The disposition we seek to work through in Emerge is therefore the post-tragic, which lies beyond the naïve optimism of the pre-tragic and the debilitating despair of the tragic. Zak Stein refers to the post-tragic epistemically as “a station of the self ... a dark knowledge ... what we sometimes call wisdom”. Marian Partington puts it poetically in terms of learning to hug a skeleton, and Bayo Akomolafe in terms of ‘meeting the monster’. The spirit of inquiry is to encounter reality in a way that reorients perception, helps us to consider where our individual and collective power lies, and then to channel that disquieting renewal into many different kinds of work in many different kinds of places after the event. To put the point in the therapeutic language of Carl Rogers: “The curious paradox is that when I accept myself just as I am, then I can change.”

With that in mind at a personal level, here’s the issue at a collective level: Many progressive visions of the future are premised on heroic assumptions about widespread cooperation and shared interests aligning at scale. There is abundant good will and ingenuity in the world, no doubt, and I believe in giving our better natures every possible chance. Still, the only pathways to a viable future for humanity that seem credible to me now are those that acknowledge the enduring realities of self-interest, competition, conflict, defection and corruption. I have been feeling this point acutely in relation to ecological collapse in particular, where ‘we’ are called to act. The core problem is the absence of any locus of shared power to generate cultural sensibility and policy coordination commensurate with our collective action challenge, and to see it through in the context of widespread political divergence and resistance. That indicates a different pattern entirely may have to emerge, but for that to happen the words we use will have to pre-figure it better than they do today.
 

Wewho?

Since language is one of the main active ingredients in social change, and since our most pressing ecological challenges call for unprecedented collective and coordinated action, we have no choice but to attend more carefully to the way we conceive and speak of ‘we’ – the most problematic pronoun of them all. I am not referring to a postmodern directive to be more diverse and inclusive. Rather, in the style of the best warrior-pedants, I seek to highlight that the problems we think of as economic or political or epistemic or technological or spiritual may all in some fundamental sense be problems of our grammar too.

The mostly unreflective way we use ‘we’ in our discussions of societal direction very often ignores varying perceptions, competing interests and power dynamics and thereby obscures the nature of the work that needs to be done. A figure/ground reversal is called for, in which there is a shift from assuming our collective perception, understanding and interests of the world are a stable vantage point; while the figure or situation we look at together is what remains in question. I think the challenge is the other way round, namely to immerse ourselves in our predicament in such a way that we see the We in question more clearly, and to prioritise acting on that. The main limitation with the idea that we face a climate emergency, for instance, is that there is no ‘we’ as such to address it. The We that wants to say there is an emergency is not the same We as the We that needs to hear it, and the We that needs to hear it has several different ideas about the nature of the We that should do something about it. 

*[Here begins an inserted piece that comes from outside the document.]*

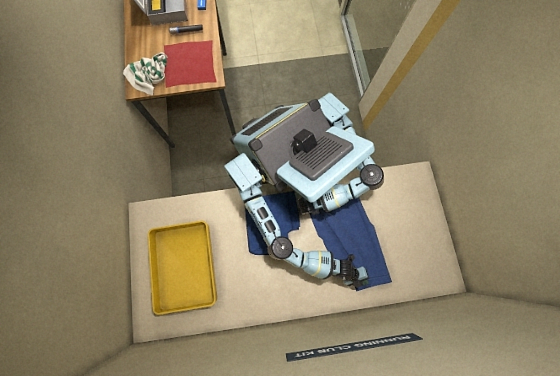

The non-trivial problem at hand is that we is a term that leads by implicature to the presumption that there could be an optimally cooperative form of collective agency at a global scale. That kind of democratic (‘we the people’) and global we (humankind) is presupposed in questions like: 
 
·      What do we need to do to address climate change? 
·      How do we work together to co-create a more conscious society? 
·      What can we do to strengthen the epistemic commons? 
·      How might we save democracy from itself? 
·      Why can’t we channel technological innovation in a way that benefits   everyone? 

I’m beginning to think these questions are fundamentally back to front. Consider this alternative framing of these kinds of conundrums: 
 
·      How might the reality of incipient climate collapse be conceived and acted upon in ways that help us transform the We that has failed to prevent it? 
·      How might the institutions and norms of democracy be strengthened in ways that help to forge a We that is worthy of the ideal and not one that is destroying it? 
·      How might technology best be designed, owned, regulated and perhaps even in some fundamental sense dethroned, to foster the kind of We that makes a good society possible?

The intellectual function is humiliated today in many ways, but one of the main reasons we are struggling to make sense of our plight is because we are obliged to invoke a We does not really exist, and talking as if it does evokes widespread dissonance. Perhaps this is part of the breakdown of the mental/rational mode of consciousness that visionaries like Jean Gebser prophesised.

I say this mistake in perception and understanding is grammatical because We is used as a descriptive pronoun implying everyone, but it should be used in a more dynamic and hybrid form, perhaps an abstract noun characterised as a living question. I am grateful to Minna Salami for suggesting ‘Wewho’ as an alternative framing, as in “Wewho have to act urgently on climate change!” I don’t expect anybody to start talking like that soon, but it may not be a bad thing if they did.

I am reminded that love, according to Iris Murdoch, is “the extremely difficult realisation that something other than oneself is real”. If love is indeed the answer, the extremely difficult realisation is also the answer. The Beatles (no less) suggested that “All you need is love”, and they might be right, while The Fetzer Institute, one of Perspectiva’s main supporters, continues to place a strong emphasis on love as an underlying reality, a moral lodestar, a spiritual inspiration. I am all for that. And yet, clearly the love needed at a global scale is not about everyone converging on the same sweet flavour of emotion.

The extremely difficult realisation is not just that there is a world beyond our heads, or that people have different values and personalities and priorities. We can navigate collective action problems, and we can manage various kinds of commons in principle, as Elinor Ostrom, the only woman to have won the Nobel prize in economics, has shown. Yet the population typically features about 3-5% who are sociopathic and an alarming proportion of people lean authoritarian, and these days their voices are amplified in ways that make others afraid. You would think the clear ecological collapse of our shared planet would galvanise cooperation, but this feels more like a time of polarisation and fragmentation than convergence.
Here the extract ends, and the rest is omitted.